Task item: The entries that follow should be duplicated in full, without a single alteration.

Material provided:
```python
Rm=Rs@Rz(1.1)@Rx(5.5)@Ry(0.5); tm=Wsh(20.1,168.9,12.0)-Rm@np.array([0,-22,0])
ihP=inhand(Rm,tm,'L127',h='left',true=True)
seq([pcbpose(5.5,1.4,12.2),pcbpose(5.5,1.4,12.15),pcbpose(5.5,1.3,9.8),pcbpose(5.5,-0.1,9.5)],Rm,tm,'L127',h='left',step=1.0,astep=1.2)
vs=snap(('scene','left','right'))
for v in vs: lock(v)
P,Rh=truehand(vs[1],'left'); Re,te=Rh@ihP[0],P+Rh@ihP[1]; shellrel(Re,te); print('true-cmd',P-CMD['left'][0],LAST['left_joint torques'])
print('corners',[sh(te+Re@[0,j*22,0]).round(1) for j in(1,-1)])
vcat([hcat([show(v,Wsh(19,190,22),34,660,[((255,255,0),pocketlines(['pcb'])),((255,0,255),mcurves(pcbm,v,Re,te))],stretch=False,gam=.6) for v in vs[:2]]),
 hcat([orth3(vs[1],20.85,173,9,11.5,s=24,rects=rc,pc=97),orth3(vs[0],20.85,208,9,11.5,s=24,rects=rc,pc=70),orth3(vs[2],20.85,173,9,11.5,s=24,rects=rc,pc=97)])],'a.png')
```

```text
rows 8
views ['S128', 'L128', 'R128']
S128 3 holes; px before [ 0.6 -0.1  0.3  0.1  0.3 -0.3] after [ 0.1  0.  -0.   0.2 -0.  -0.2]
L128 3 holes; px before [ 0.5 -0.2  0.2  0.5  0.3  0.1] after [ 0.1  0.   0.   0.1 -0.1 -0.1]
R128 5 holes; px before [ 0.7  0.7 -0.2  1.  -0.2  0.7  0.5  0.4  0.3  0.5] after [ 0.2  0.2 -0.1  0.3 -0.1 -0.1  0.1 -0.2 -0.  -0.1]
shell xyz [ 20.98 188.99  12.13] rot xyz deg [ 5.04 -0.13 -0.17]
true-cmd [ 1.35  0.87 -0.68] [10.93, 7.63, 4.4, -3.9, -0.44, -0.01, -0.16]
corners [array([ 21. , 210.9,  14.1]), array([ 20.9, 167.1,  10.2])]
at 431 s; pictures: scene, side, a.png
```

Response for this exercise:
```python
Rm=Rs@Rz(1.1)@Rx(5.5)@Ry(0.5); tm=Wsh(20.1,168.9,12.0)-Rm@np.array([0,-22,0])
ihP=inhand(Rm,tm,'L127',h='left',true=True)
seq([pcbpose(5.5,1.4,12.2),pcbpose(5.5,1.4,12.15),pcbpose(5.5,1.3,9.8),pcbpose(5.5,-0.1,9.5)],Rm,tm,'L127',h='left',step=1.0,astep=1.2)
vs=snap(('scene','left','right'))
for v in vs: lock(v)
P,Rh=truehand(vs[1],'left'); Re,te=Rh@ihP[0],P+Rh@ihP[1]; shellrel(Re,te); print('true-cmd',P-CMD['left'][0],LAST['left_joint torques'])
print('corners',[sh(te+Re@[0,j*22,0]).round(1) for j in(1,-1)])
vcat([hcat([show(v,Wsh(19,190,22),34,660,[((255,255,0),pocketlines(['pcb'])),((255,0,255),mcurves(pcbm,v,Re,te))],stretch=False,gam=.6) for v in vs[:2]]),
 hcat([orth3(vs[1],20.85,173,9,11.5,s=24,rects=rc,pc=97),orth3(vs[0],20.85,208,9,11.5,s=24,rects=rc,pc=70),orth3(vs[2],20.85,173,9,11.5,s=24,rects=rc,pc=97)])],'a.png')
```

```text
rows 8
views ['S128', 'L128', 'R128']
S128 3 holes; px before [ 0.6 -0.1  0.3  0.1  0.3 -0.3] after [ 0.1  0.  -0.   0.2 -0.  -0.2]
L128 3 holes; px before [ 0.5 -0.2  0.2  0.5  0.3  0.1] after [ 0.1  0.   0.   0.1 -0.1 -0.1]
R128 5 holes; px before [ 0.7  0.7 -0.2  1.  -0.2  0.7  0.5  0.4  0.3  0.5] after [ 0.2  0.2 -0.1  0.3 -0.1 -0.1  0.1 -0.2 -0.  -0.1]
shell xyz [ 20.98 188.99  12.13] rot xyz deg [ 5.04 -0.13 -0.17]
true-cmd [ 1.35  0.87 -0.68] [10.93, 7.63, 4.4, -3.9, -0.44, -0.01, -0.16]
corners [array([ 21. , 210.9,  14.1]), array([ 20.9, 167.1,  10.2])]
at 431 s; pictures: scene, side, a.png
```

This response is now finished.